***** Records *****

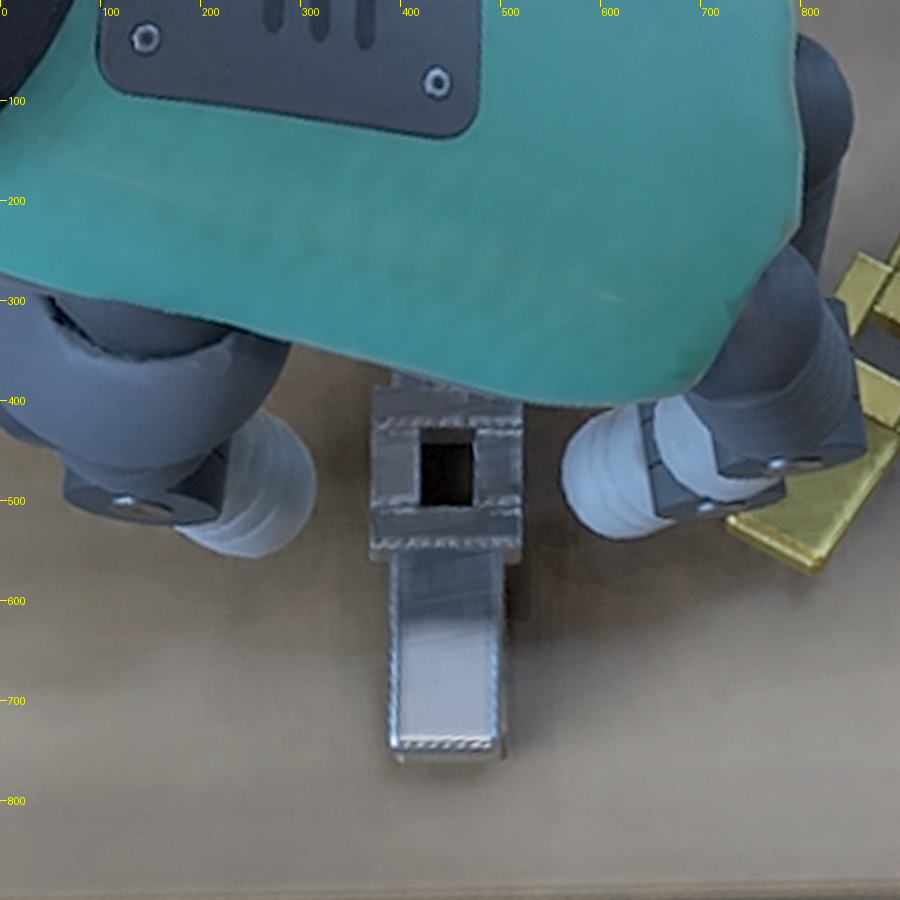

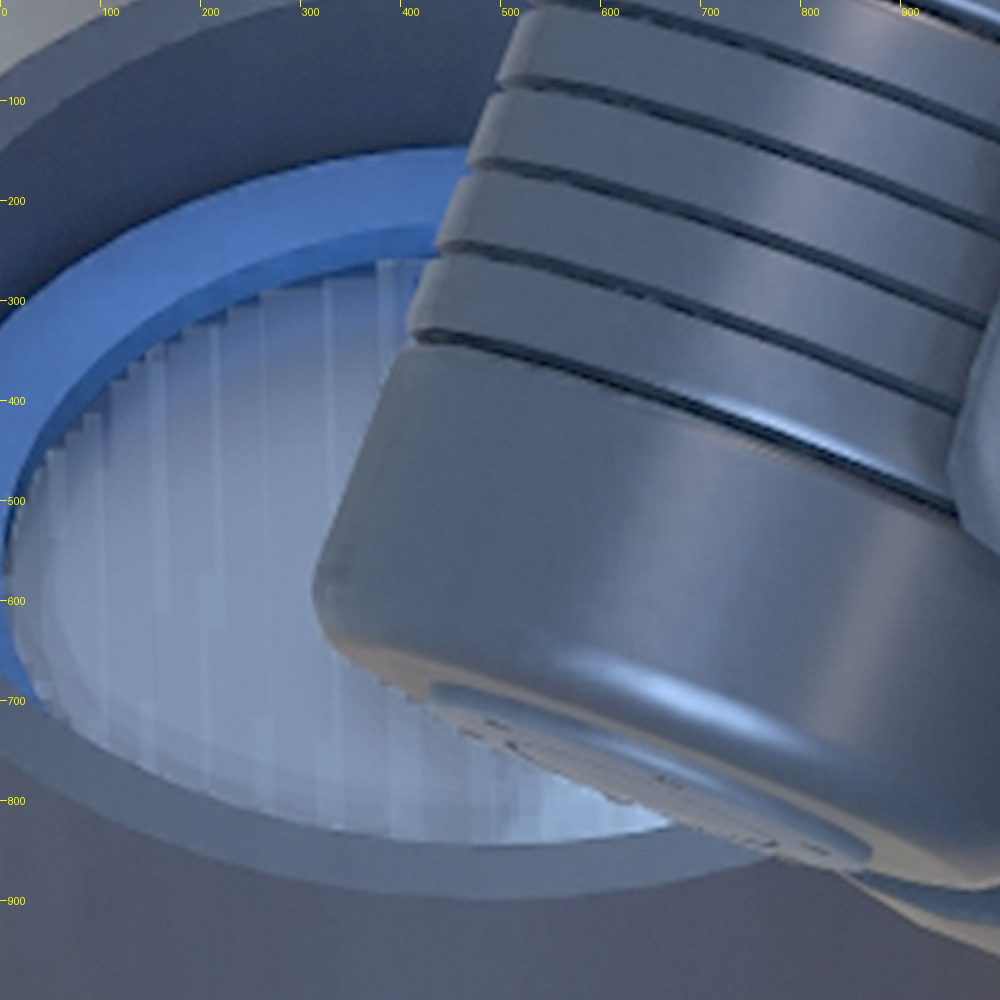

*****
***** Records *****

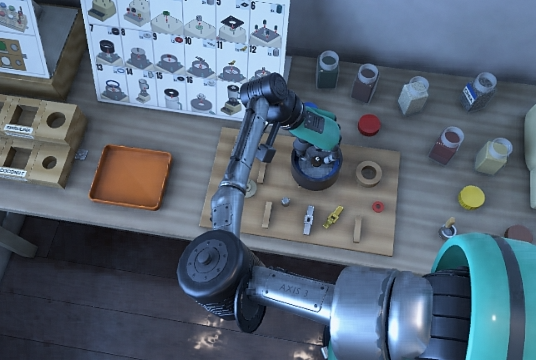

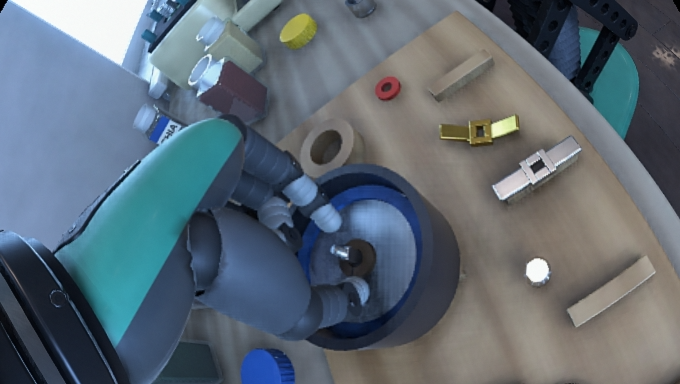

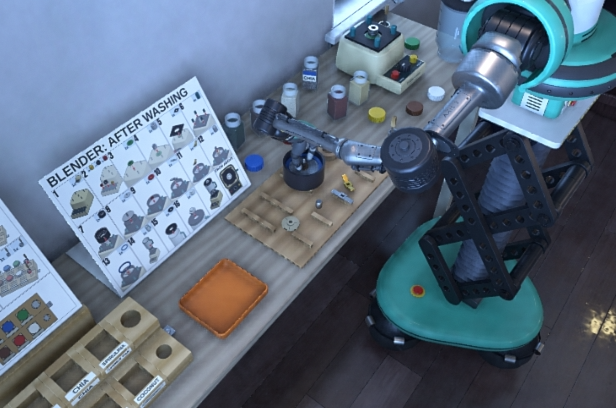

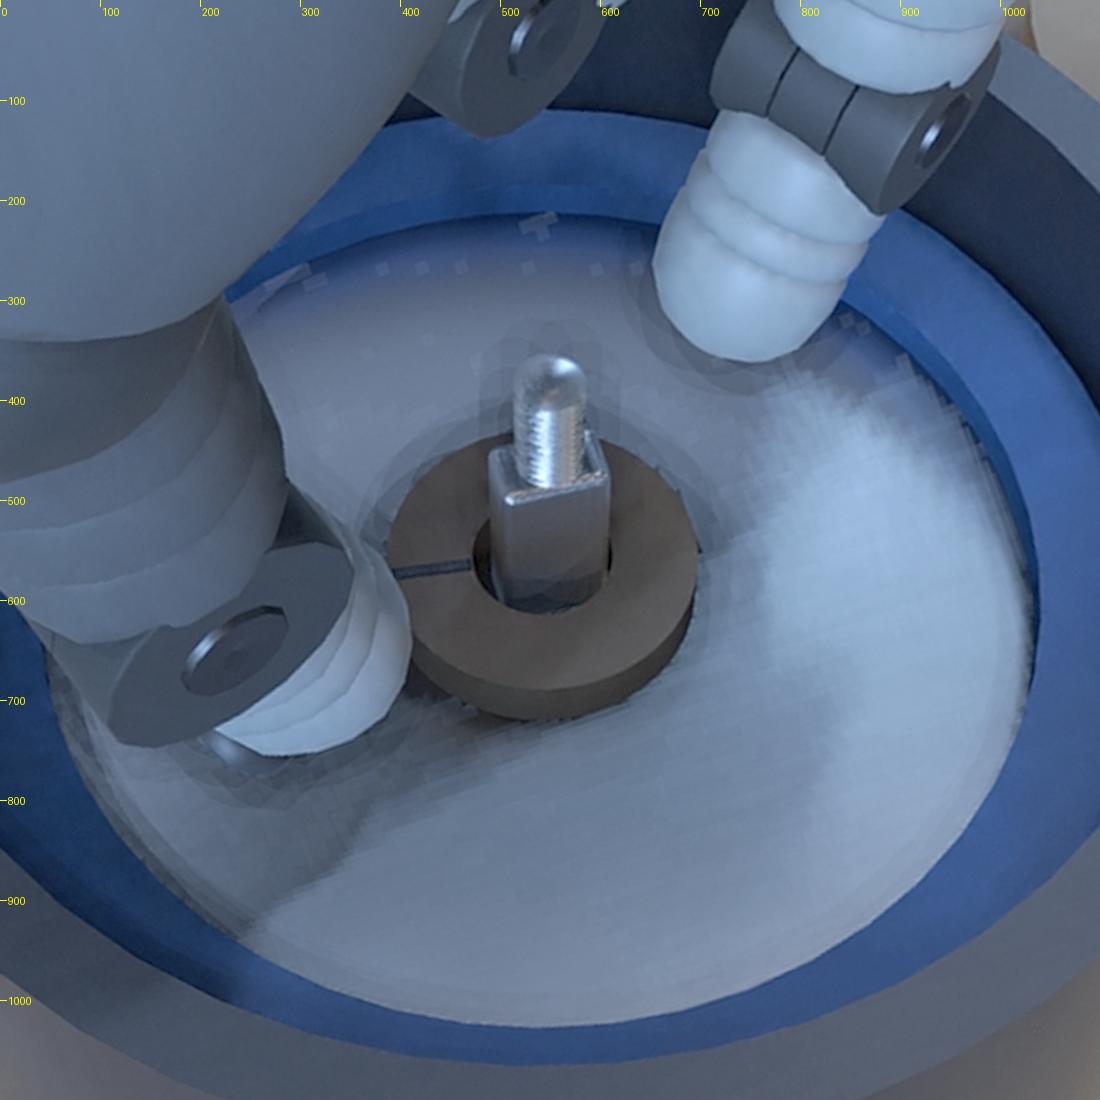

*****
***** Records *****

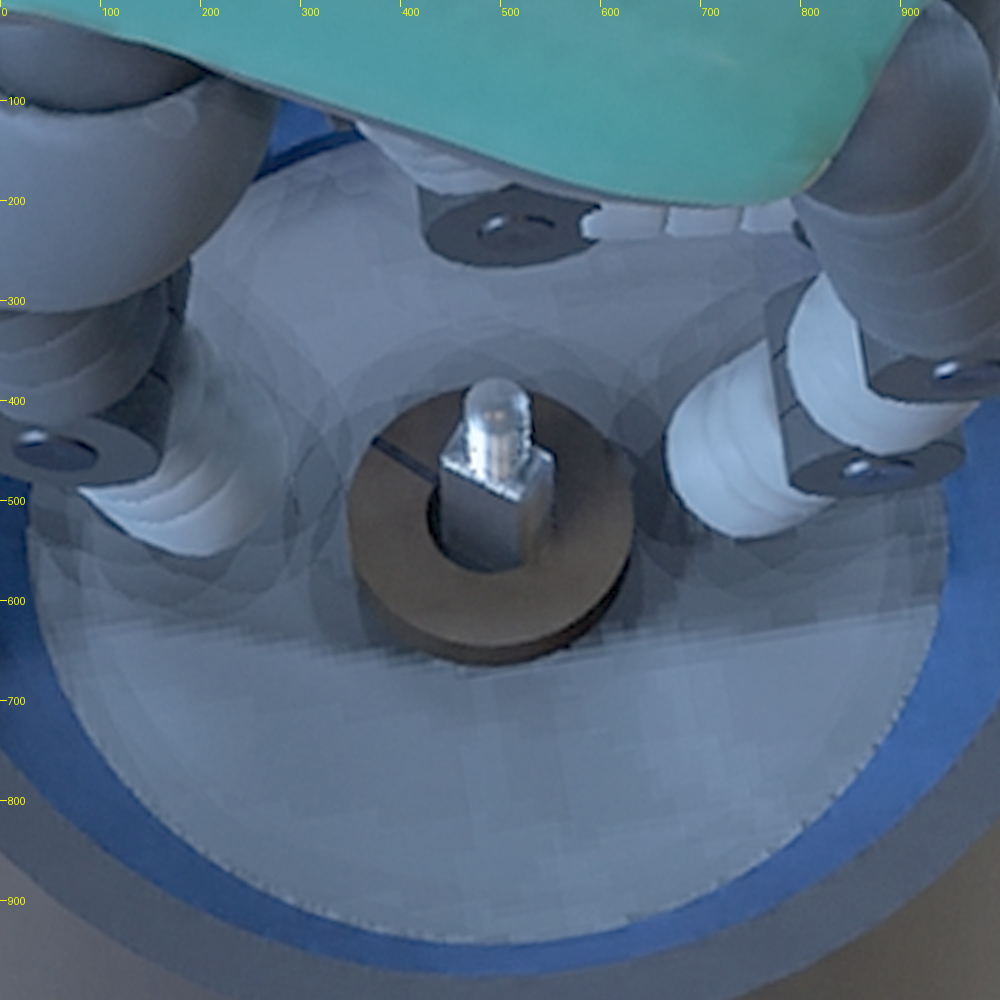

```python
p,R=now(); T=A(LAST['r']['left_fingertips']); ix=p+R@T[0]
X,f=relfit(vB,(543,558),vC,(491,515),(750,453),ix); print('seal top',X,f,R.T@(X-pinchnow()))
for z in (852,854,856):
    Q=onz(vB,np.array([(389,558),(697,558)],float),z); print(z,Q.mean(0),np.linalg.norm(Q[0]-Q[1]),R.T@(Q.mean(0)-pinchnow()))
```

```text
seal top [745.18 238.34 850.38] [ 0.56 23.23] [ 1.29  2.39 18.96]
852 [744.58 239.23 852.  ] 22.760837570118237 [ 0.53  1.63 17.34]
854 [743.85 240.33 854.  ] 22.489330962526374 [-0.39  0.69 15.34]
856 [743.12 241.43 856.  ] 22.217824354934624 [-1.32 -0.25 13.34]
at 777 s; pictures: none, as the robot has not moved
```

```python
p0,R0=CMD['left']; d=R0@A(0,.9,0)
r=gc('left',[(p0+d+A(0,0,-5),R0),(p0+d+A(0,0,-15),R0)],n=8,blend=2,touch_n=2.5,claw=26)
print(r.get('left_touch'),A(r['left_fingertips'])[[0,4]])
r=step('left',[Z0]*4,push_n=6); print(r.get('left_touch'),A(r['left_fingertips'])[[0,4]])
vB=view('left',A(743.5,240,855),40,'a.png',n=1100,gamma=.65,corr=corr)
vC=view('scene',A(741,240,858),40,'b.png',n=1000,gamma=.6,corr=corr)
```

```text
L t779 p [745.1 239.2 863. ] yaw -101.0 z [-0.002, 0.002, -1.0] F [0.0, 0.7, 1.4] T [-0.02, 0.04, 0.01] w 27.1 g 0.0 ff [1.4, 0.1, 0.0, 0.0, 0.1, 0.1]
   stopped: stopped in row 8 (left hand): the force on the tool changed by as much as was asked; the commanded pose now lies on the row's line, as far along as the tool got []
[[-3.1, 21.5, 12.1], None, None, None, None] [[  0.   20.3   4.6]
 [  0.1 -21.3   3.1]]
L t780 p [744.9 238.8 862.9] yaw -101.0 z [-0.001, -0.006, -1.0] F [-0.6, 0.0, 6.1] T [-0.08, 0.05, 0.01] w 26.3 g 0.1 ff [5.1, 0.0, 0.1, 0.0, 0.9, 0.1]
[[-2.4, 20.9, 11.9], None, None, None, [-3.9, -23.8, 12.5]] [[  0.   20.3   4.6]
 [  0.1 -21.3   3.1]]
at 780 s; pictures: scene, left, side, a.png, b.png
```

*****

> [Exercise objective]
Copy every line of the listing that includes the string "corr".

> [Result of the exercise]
vB=view('left',A(743.5,240,855),40,'a.png',n=1100,gamma=.65,corr=corr)
vC=view('scene',A(741,240,858),40,'b.png',n=1000,gamma=.6,corr=corr)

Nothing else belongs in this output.